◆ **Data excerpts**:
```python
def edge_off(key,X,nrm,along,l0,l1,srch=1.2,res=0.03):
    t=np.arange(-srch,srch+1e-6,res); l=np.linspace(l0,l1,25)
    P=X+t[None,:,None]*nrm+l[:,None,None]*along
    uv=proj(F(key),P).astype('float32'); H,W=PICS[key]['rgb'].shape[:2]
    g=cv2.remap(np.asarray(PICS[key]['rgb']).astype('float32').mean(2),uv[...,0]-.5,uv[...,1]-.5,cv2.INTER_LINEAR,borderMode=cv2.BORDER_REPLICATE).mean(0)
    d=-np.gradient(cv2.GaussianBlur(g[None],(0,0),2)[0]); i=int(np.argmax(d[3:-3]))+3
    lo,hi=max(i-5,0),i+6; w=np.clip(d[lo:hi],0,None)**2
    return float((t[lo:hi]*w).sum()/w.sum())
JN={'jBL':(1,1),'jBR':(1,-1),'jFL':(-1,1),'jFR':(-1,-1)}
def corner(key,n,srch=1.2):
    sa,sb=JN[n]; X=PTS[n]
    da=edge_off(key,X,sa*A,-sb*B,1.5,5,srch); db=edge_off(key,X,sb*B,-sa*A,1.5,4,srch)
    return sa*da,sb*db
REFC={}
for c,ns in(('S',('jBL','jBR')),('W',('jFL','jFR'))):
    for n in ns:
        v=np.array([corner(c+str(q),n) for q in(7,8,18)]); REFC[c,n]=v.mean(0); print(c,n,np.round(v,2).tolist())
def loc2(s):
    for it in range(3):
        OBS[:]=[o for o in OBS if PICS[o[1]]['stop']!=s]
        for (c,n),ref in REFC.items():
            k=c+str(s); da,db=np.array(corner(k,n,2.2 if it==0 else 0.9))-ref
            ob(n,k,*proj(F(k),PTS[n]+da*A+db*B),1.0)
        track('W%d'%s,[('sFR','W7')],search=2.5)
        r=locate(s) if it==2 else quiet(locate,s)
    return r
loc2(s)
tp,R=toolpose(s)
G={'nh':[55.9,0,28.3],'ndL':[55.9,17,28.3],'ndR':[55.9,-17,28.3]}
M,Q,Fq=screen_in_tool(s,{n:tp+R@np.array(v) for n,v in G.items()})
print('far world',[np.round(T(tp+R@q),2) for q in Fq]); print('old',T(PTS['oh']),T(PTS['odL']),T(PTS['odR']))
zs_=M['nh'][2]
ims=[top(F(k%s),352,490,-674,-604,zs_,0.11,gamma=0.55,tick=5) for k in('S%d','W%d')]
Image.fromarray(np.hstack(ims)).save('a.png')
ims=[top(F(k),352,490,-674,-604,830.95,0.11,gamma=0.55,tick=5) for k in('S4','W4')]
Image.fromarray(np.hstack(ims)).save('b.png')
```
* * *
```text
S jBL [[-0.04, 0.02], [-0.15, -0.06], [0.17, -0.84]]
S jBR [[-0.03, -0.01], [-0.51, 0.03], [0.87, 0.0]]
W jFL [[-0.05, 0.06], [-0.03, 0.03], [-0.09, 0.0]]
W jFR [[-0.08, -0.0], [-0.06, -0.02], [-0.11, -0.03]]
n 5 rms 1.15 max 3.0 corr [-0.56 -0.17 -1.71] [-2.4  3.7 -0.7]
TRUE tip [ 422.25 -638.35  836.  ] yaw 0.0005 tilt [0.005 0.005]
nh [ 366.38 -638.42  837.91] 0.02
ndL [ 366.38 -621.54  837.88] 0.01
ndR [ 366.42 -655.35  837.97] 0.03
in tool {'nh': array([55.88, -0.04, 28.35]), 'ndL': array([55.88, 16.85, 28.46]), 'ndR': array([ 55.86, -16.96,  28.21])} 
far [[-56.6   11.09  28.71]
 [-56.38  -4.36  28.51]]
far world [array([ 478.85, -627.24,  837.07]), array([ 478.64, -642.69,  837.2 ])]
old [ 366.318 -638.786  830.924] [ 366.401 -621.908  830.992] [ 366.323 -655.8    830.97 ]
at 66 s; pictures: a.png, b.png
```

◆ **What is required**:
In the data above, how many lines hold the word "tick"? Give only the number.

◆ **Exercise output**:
2